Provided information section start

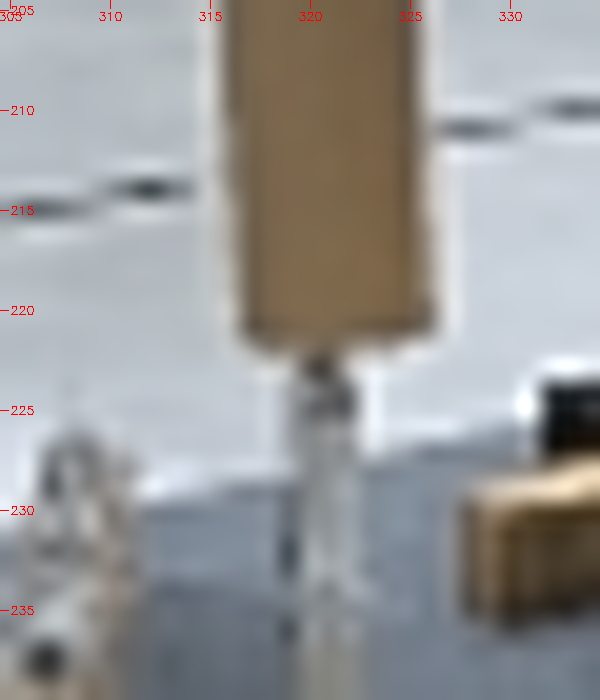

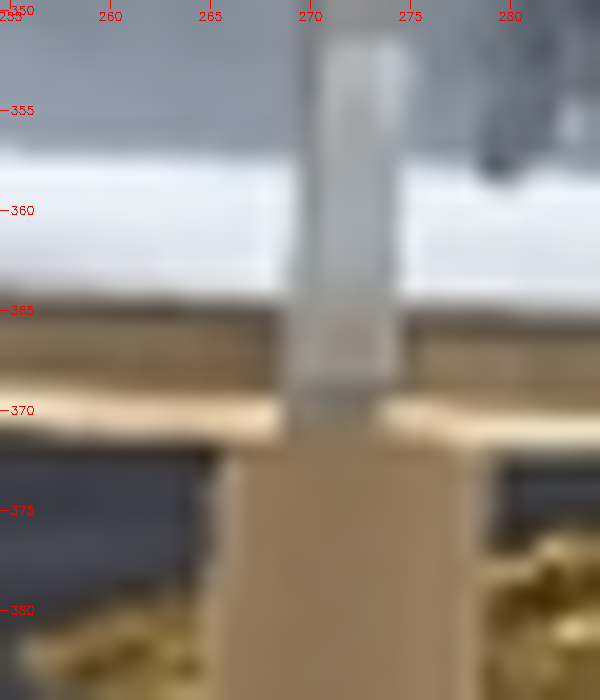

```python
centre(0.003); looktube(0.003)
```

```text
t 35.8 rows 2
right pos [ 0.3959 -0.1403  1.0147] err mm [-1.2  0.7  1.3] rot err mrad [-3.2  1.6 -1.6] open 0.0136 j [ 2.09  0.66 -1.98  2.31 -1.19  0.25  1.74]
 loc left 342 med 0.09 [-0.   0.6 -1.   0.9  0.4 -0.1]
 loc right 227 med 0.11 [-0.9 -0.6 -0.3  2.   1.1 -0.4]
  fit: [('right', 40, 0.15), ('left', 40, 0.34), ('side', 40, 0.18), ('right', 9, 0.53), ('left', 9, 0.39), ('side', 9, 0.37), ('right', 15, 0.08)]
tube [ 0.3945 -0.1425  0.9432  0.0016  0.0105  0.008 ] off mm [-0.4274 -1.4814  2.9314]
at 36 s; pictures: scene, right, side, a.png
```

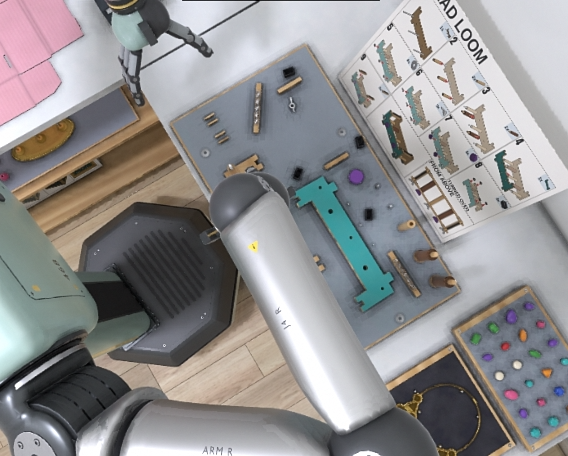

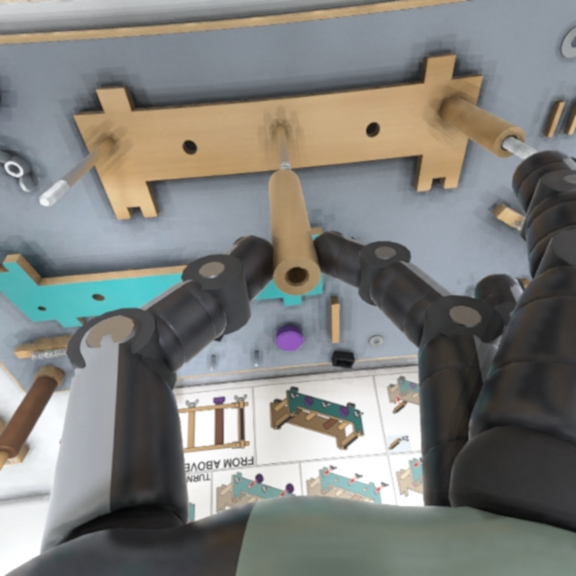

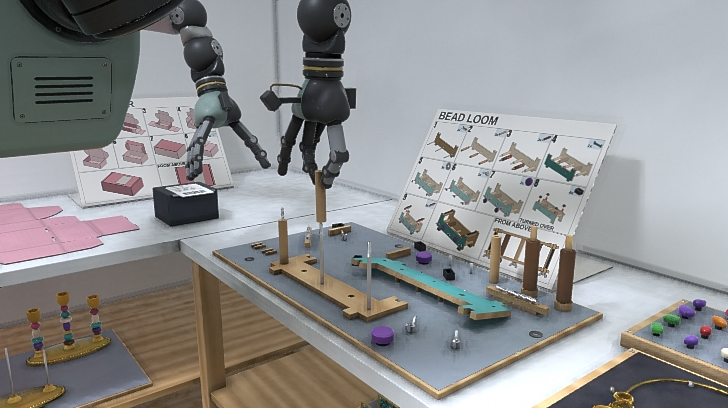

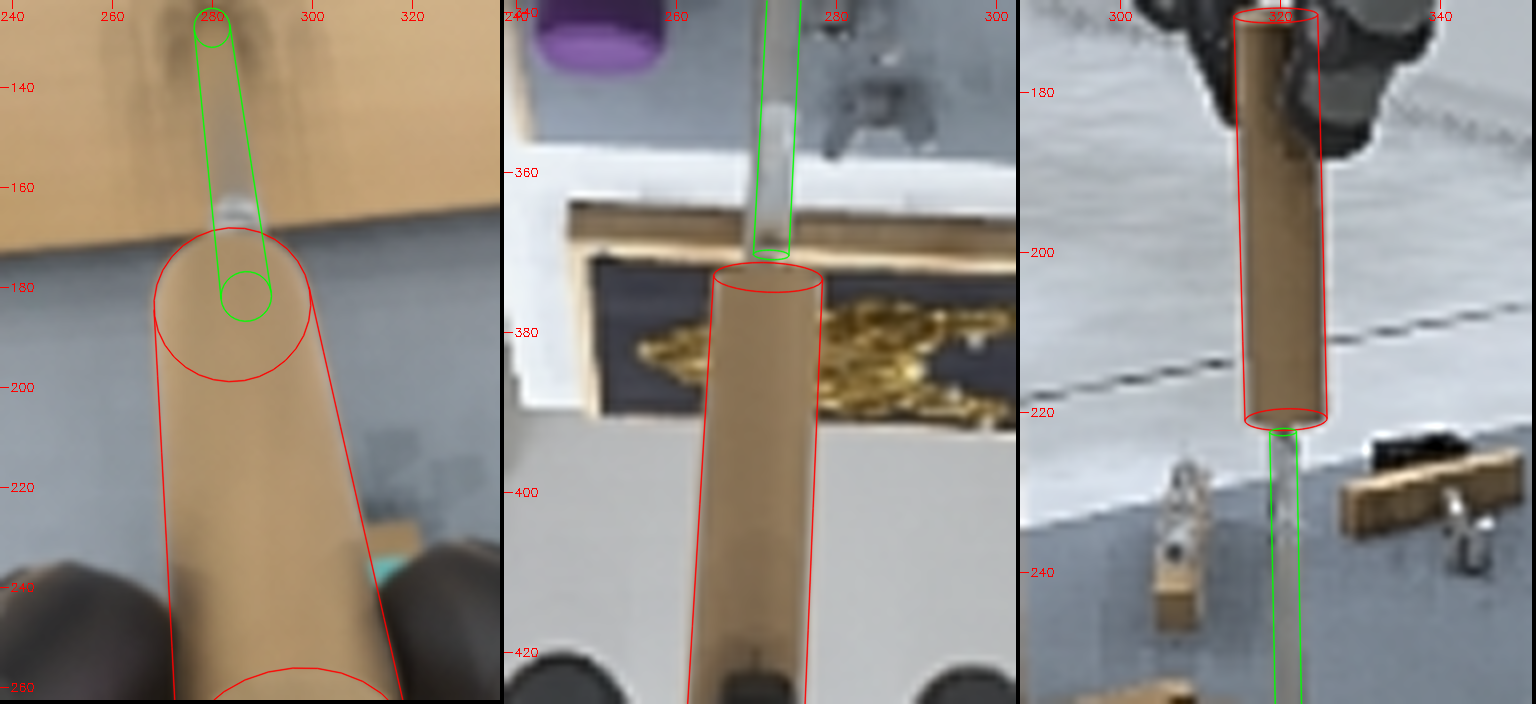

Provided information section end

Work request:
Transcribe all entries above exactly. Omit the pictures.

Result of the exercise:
```python
centre(0.003); looktube(0.003)
```

```text
t 35.8 rows 2
right pos [ 0.3959 -0.1403  1.0147] err mm [-1.2  0.7  1.3] rot err mrad [-3.2  1.6 -1.6] open 0.0136 j [ 2.09  0.66 -1.98  2.31 -1.19  0.25  1.74]
 loc left 342 med 0.09 [-0.   0.6 -1.   0.9  0.4 -0.1]
 loc right 227 med 0.11 [-0.9 -0.6 -0.3  2.   1.1 -0.4]
  fit: [('right', 40, 0.15), ('left', 40, 0.34), ('side', 40, 0.18), ('right', 9, 0.53), ('left', 9, 0.39), ('side', 9, 0.37), ('right', 15, 0.08)]
tube [ 0.3945 -0.1425  0.9432  0.0016  0.0105  0.008 ] off mm [-0.4274 -1.4814  2.9314]
at 36 s; pictures: scene, right, side, a.png
```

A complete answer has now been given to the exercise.